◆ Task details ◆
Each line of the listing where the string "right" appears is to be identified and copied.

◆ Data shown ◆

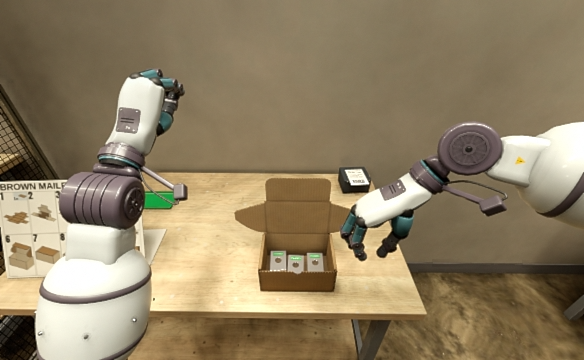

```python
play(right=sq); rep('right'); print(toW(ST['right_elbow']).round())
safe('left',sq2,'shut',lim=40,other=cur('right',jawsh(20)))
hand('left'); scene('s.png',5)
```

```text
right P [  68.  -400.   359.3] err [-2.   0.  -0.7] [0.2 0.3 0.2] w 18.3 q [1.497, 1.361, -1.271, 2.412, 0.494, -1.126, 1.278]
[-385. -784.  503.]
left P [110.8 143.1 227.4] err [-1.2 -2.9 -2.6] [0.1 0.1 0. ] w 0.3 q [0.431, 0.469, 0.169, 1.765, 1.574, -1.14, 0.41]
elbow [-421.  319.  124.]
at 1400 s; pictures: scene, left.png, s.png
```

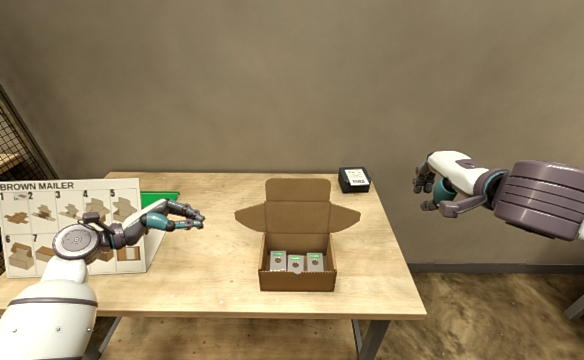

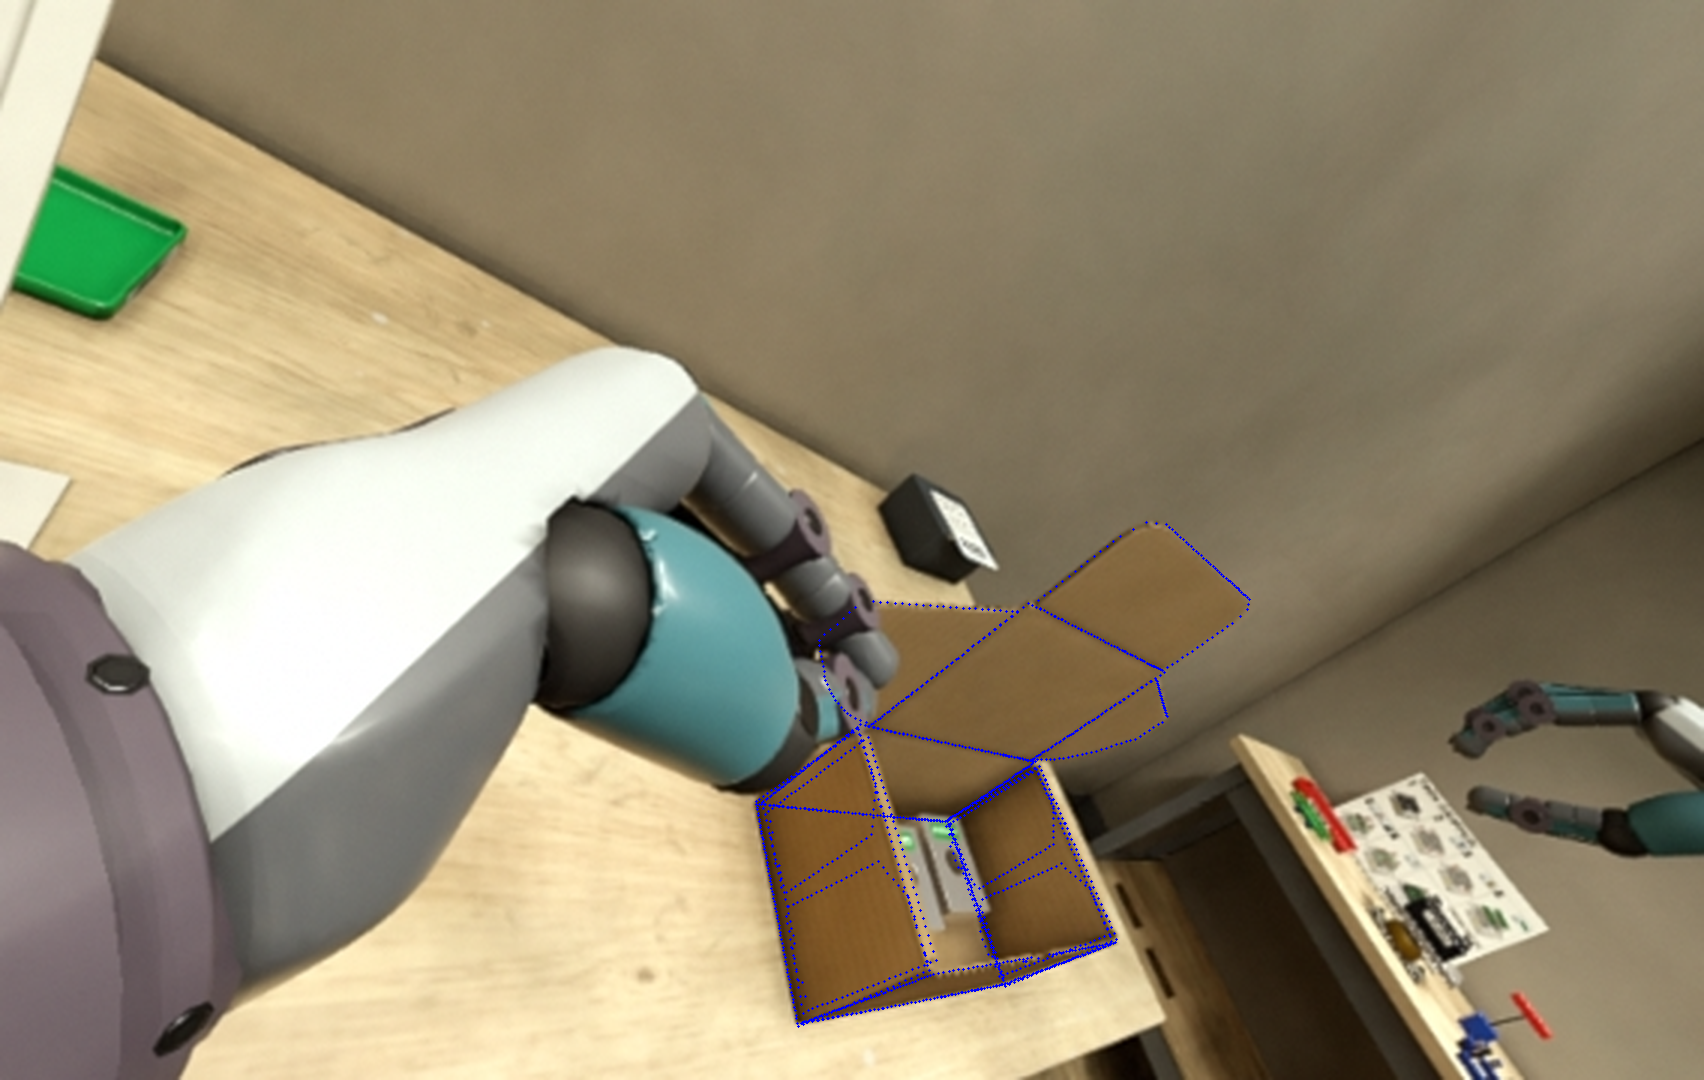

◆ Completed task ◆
play(right=sq); rep('right'); print(toW(ST['right_elbow']).round())
safe('left',sq2,'shut',lim=40,other=cur('right',jawsh(20)))
right P [  68.  -400.   359.3] err [-2.   0.  -0.7] [0.2 0.3 0.2] w 18.3 q [1.497, 1.361, -1.271, 2.412, 0.494, -1.126, 1.278]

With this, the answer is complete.